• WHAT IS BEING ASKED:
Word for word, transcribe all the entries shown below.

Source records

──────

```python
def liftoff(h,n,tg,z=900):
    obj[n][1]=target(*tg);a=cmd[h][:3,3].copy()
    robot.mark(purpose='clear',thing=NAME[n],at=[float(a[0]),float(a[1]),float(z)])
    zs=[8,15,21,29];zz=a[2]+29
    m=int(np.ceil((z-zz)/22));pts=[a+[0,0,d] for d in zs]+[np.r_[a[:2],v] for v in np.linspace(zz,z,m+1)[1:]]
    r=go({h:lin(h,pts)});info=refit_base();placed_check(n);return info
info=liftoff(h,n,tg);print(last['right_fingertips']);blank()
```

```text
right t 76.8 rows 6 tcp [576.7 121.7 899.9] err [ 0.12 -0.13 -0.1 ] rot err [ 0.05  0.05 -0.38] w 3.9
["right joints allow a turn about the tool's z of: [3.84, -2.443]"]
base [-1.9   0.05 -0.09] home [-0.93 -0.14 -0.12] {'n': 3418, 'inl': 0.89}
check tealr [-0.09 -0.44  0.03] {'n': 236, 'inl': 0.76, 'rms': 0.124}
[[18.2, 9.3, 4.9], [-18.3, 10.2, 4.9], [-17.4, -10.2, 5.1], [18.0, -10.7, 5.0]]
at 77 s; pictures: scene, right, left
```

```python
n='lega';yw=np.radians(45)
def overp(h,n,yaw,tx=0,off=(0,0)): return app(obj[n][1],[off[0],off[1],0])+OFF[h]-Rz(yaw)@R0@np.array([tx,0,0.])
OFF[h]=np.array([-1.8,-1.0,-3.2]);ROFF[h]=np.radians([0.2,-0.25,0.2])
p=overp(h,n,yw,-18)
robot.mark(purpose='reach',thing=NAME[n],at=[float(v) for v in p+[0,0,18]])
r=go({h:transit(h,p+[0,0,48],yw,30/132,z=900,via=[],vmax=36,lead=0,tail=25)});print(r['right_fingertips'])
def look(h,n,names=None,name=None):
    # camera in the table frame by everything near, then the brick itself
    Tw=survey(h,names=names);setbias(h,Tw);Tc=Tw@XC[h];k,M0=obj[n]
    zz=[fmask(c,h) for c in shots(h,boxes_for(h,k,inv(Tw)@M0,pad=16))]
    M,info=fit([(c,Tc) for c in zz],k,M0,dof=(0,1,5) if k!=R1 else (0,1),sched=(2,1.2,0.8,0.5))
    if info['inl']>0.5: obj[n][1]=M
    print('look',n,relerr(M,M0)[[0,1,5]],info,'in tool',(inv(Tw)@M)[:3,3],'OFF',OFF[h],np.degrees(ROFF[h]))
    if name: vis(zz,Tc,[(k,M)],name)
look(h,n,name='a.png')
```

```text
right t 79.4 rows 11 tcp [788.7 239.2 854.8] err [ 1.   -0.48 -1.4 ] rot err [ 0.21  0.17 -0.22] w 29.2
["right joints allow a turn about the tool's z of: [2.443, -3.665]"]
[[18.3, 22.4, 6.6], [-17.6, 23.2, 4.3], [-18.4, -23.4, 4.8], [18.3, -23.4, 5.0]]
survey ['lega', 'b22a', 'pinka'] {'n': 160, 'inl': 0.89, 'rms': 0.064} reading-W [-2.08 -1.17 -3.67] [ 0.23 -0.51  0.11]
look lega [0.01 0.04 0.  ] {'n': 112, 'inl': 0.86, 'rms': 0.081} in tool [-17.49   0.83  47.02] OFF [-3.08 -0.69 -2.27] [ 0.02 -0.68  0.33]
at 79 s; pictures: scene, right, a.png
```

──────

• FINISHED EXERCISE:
```python
def liftoff(h,n,tg,z=900):
    obj[n][1]=target(*tg);a=cmd[h][:3,3].copy()
    robot.mark(purpose='clear',thing=NAME[n],at=[float(a[0]),float(a[1]),float(z)])
    zs=[8,15,21,29];zz=a[2]+29
    m=int(np.ceil((z-zz)/22));pts=[a+[0,0,d] for d in zs]+[np.r_[a[:2],v] for v in np.linspace(zz,z,m+1)[1:]]
    r=go({h:lin(h,pts)});info=refit_base();placed_check(n);return info
info=liftoff(h,n,tg);print(last['right_fingertips']);blank()
```

```text
right t 76.8 rows 6 tcp [576.7 121.7 899.9] err [ 0.12 -0.13 -0.1 ] rot err [ 0.05  0.05 -0.38] w 3.9
["right joints allow a turn about the tool's z of: [3.84, -2.443]"]
base [-1.9   0.05 -0.09] home [-0.93 -0.14 -0.12] {'n': 3418, 'inl': 0.89}
check tealr [-0.09 -0.44  0.03] {'n': 236, 'inl': 0.76, 'rms': 0.124}
[[18.2, 9.3, 4.9], [-18.3, 10.2, 4.9], [-17.4, -10.2, 5.1], [18.0, -10.7, 5.0]]
at 77 s; pictures: scene, right, left
```

```python
n='lega';yw=np.radians(45)
def overp(h,n,yaw,tx=0,off=(0,0)): return app(obj[n][1],[off[0],off[1],0])+OFF[h]-Rz(yaw)@R0@np.array([tx,0,0.])
OFF[h]=np.array([-1.8,-1.0,-3.2]);ROFF[h]=np.radians([0.2,-0.25,0.2])
p=overp(h,n,yw,-18)
robot.mark(purpose='reach',thing=NAME[n],at=[float(v) for v in p+[0,0,18]])
r=go({h:transit(h,p+[0,0,48],yw,30/132,z=900,via=[],vmax=36,lead=0,tail=25)});print(r['right_fingertips'])
def look(h,n,names=None,name=None):
    # camera in the table frame by everything near, then the brick itself
    Tw=survey(h,names=names);setbias(h,Tw);Tc=Tw@XC[h];k,M0=obj[n]
    zz=[fmask(c,h) for c in shots(h,boxes_for(h,k,inv(Tw)@M0,pad=16))]
    M,info=fit([(c,Tc) for c in zz],k,M0,dof=(0,1,5) if k!=R1 else (0,1),sched=(2,1.2,0.8,0.5))
    if info['inl']>0.5: obj[n][1]=M
    print('look',n,relerr(M,M0)[[0,1,5]],info,'in tool',(inv(Tw)@M)[:3,3],'OFF',OFF[h],np.degrees(ROFF[h]))
    if name: vis(zz,Tc,[(k,M)],name)
look(h,n,name='a.png')
```

```text
right t 79.4 rows 11 tcp [788.7 239.2 854.8] err [ 1.   -0.48 -1.4 ] rot err [ 0.21  0.17 -0.22] w 29.2
["right joints allow a turn about the tool's z of: [2.443, -3.665]"]
[[18.3, 22.4, 6.6], [-17.6, 23.2, 4.3], [-18.4, -23.4, 4.8], [18.3, -23.4, 5.0]]
survey ['lega', 'b22a', 'pinka'] {'n': 160, 'inl': 0.89, 'rms': 0.064} reading-W [-2.08 -1.17 -3.67] [ 0.23 -0.51  0.11]
look lega [0.01 0.04 0.  ] {'n': 112, 'inl': 0.86, 'rms': 0.081} in tool [-17.49   0.83  47.02] OFF [-3.08 -0.69 -2.27] [ 0.02 -0.68  0.33]
at 79 s; pictures: scene, right, a.png
```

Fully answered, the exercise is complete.